Forced and bonded labor is prohibited under the law.[1343] Articles 410 and 411 of the 2003 Code for the Protection of Children and Adolescents criminalize child prostitution and child pornography.[1344] The code includes penalties of 20 to 30 years of imprisonment, as well as fines, for sexually abusing children.[1345] Seven businesses that promoted prostitution and sex tourism with minors have been closed down, and several ranking diplomats have been fired for suspected complicity in trafficking activities since the code's enactment. Some child trafficking arrests have also been made, but prosecutions are pending.[1346]

The Ministry of Labor is responsible for enforcing child labor laws in coordination with the National Council for Children and Adolescents.[1347] Nationwide, 220 labor inspectors[1348] are charged with the enforcement of child labor laws in the formal sector, health and safety legislation, and the minimum wage. Article 720 of the Labor Code imposes penalties on child labor violators, which include fines and jail sentences.[1349]

In August 2003, the Government of the Dominican Republic promulgated an anti-trafficking law, which outlines measures to be taken by government institutions on protection, prosecution, and prevention efforts against trafficking. The new law prohibits all severe forms of trafficking and includes penalties of 15 to 20 years imprisonment for convicted traffickers.[1350] The Office of the Attorney General and the National Police are responsible for enforcing commercial sexual exploitation and trafficking laws.[1351] However, the government has limited resources for training of police, prosecutors, and judges for combating trafficking.[1352] According to the U.S. Department of State, the government also lacks effective trafficking law enforcement and victim protection programs.[1353]

Current Government Policies and Programs to Eliminate the Worst Forms of Child Labor

The Government of the Dominican Republic, especially the Ministry of Labor, has been supportive of efforts to combat child labor through political and financial commitments. The Dominican Republic is currently participating in several projects funded by USDOL to eliminate the worst forms of child labor in the country.[1354] The Government of the Dominican Republic is participating in a national Timebound Program to eliminate the worst forms of child labor within a specific timeframe.
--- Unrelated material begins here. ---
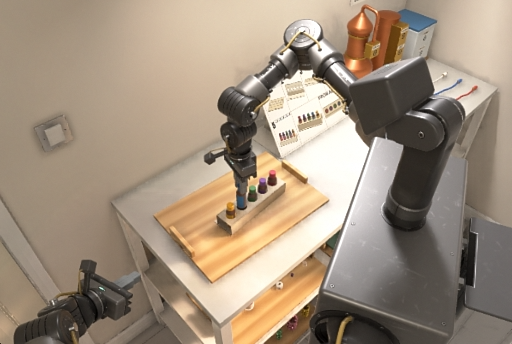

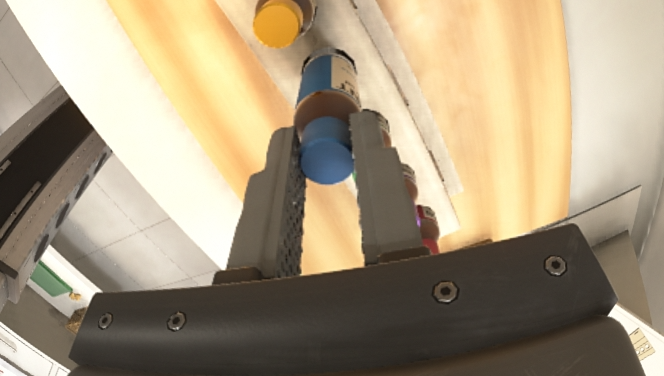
This project began in September 2002, and targets children working under hazardous conditions in agriculture, in the urban informal sector, and engaged in commercial sexual exploitation.[1355] The government is also participating in a Child Labor Education Initiative Program aimed at improving quality and access to basic education, in support of the Timebound Program's efforts.[1356] It is also involved in two ILO-IPEC regional projects to combat child labor in the coffee and tomato sectors,[1357] and a regional Child Labor Education Initiative Program aimed at strengthening government and civil society's capacity to address the educational needs of working children.[1358] With funding from the Government of Canada and other donors, ILO-IPEC is conducting a survey on child labor in the tobacco sector,[1359] and a project in Santo Domingo and Santiago aimed at collecting information, raising awareness, and providing direct services to children involved in domestic work in the homes of third parties.[1360]

In August, the Ministry of Labor issued a resolution outlining a list of activities considered as the worst forms of child labor in the Dominican Republic.[1361] In addition, the Ministry of Labor, the National Workers' Confederation, and the Association of Dominican Free Trade Zones signed a protocol of understanding to encourage the adherence of labor laws in free trade zones. This protocol includes a provision prohibiting child labor.[1362]

In support of the anti-trafficking legislation adopted in August 2003, the USAID Mission in the Dominican Republic is providing training to victim protection agencies, as well as justice sector and other government officials.[1363] In cooperation with the Association of Hotels, the Inter-institutional Commission to Prevent and Eliminate Commercial Sexual Exploitation launched a media campaign warning potential abusers of the penalties for the commercial sexual exploitation of minors.[1364] In addition, the Inter-institutional Commission to Prevent and Eliminate Commercial Sexual Exploitation, including the Department of the Tourist Police and the Armed Forces, began an orientation program for adolescent victims of commercial sexual exploitation.[1365] The Ministry of Education has recently trained 3,000 teachers in high-risk areas on the prevention of commercial sexual exploitation.[1366] In the last year, Dominican tourist offices located in Europe, as well as the Hotel and Restaurant Associations, disseminated information on sex tourism.[1367] With funding from the U.S. Department of State, the IOM is providing a recently created Network of Journalists Covering Stories on Trafficking, Smuggling, and Irregular Migration (made up of 17 print, radio, and television journalists) with technical and financial assistance.[1368] In February 2004, the IOM launched a countrywide radio soap opera series that depicts the real-life stories of 10 trafficking victims,[1369] and sponsored seminars for more than 120 prosecutors and police officers on the new law against trafficking.[1370]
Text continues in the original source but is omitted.